The Trump administration’s plan for a strategic Bitcoin reserve has run into legal and agency questions.
Summary
- Trump’s Bitcoin reserve plan faces legal questions over who can control BTC holdings seized by the government.
- Treasury was named in Trump’s order, but Commerce emerged as another possible reserve manager.
- Custody, audits and Congress remain at the heart of the debate over the reserves framework.
Bloomberg reported that officials are still deciding which department can hold and manage the government’s Bitcoin.
The question is whether Treasury has clear legal authority to control a volatile digital asset as a federal reserve asset. The Commerce Department has also emerged as a possible home for the reserve, while the Justice Department’s Office of Legal Counsel is working with the two agencies on a legal structure. The review keeps the plan active, but it also shows that control of the reserve remains uncertain.
Treasury’s role under legal review
Trump’s March 2025 executive order states that the Treasury Secretary should create an office to manage the Bitcoin Strategic Reserve. The order states that the reserve will hold BTC confiscated in criminal or civil proceedings, including assets already controlled by federal agencies.
The order also states that government BTC placed in reserve should not be sold and should be kept as a reserve asset. Nonetheless, the same order required the Treasury to review legal and investment issues, including where the accounts should be placed and whether new legislation was needed to manage the reserve.
White House says structure still under review
A White House spokesperson told CoinDesk that the administration continues to evaluate the best structure for the Bitcoin Strategic Reserve and the U.S. digital asset stockpile.
“To realize the President’s vision, the Trump administration continues to evaluate the best structure,” said Liz Huston.

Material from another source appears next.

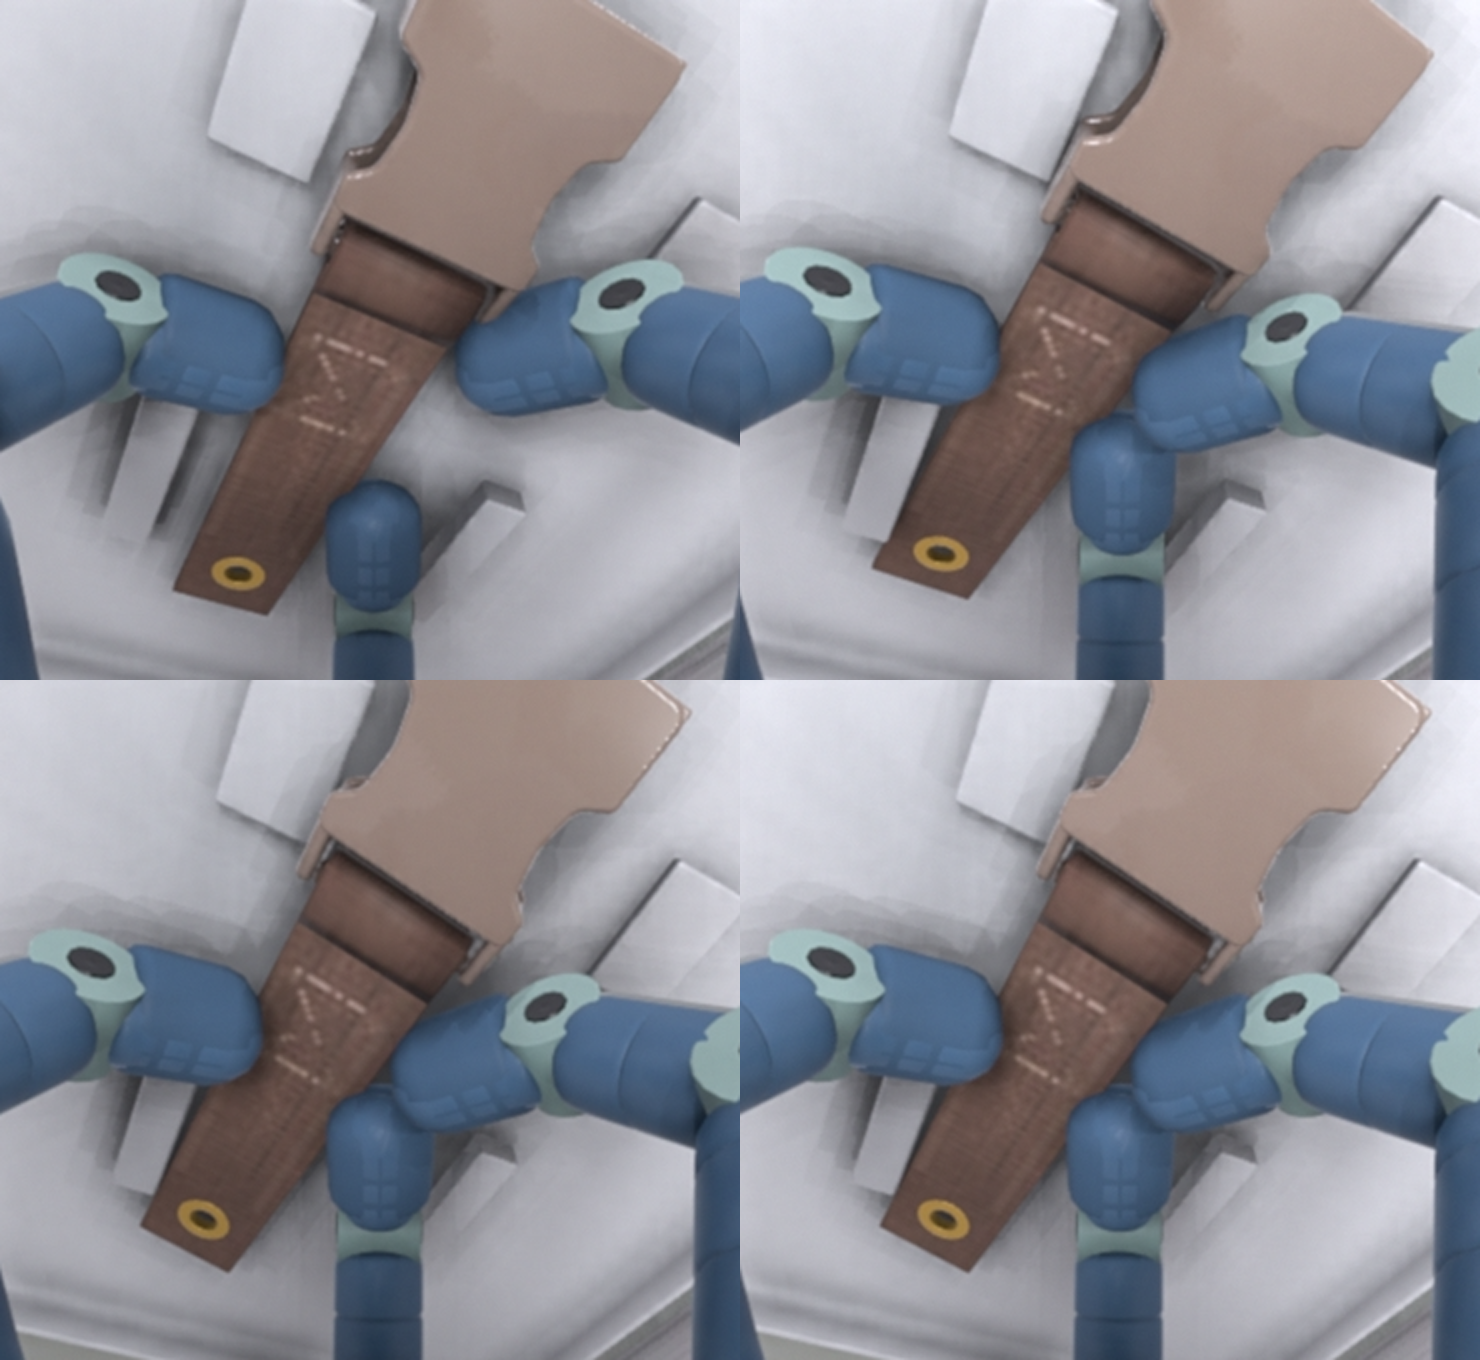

As previously reported by crypto.news, White House crypto adviser Patrick Witt said in May that officials had made progress on legal and custody safeguards. He called the work a “breakthrough” and said an announcement was expected in the coming weeks, although the latest report shows the structure remains under consideration.
Congress and the Guard remain key issues
The latest report shows that the reservation still depends on more than a presidential decree. As crypto.news previously reported, the United States already has a Bitcoin reserve on paper, but the main question is whether it can become a functioning program with clear rules for custody and purchase.
Lawmakers also tried to turn the reservation into law. crypto.news previously reported that the American Reserve Modernization Act would create a Treasury-managed Bitcoin reserve, require a 20-year holding rule, and call for audits, proof-of-reserve reporting, and reviews of budget-neutral purchasing methods. No federal bill has passed, leaving executive agencies to resolve the custody issue for now.
Data from BitcoinTreasuries shows that the US government held 328,372 BTC, worth around $20.7 billion as of July 7. The tracker lists the United States as the largest known government holder of Bitcoin, ahead of China, the United Kingdom, Ukraine and El Salvador.
This significant participation gives weight to the reserve plan, but the new legal revision shows that the structure is not regulated.
For now, the debate is not about buying more Bitcoin. These include who can legally control seized BTC, how federal agencies should store them, and what rules should govern a stash built from confiscated assets.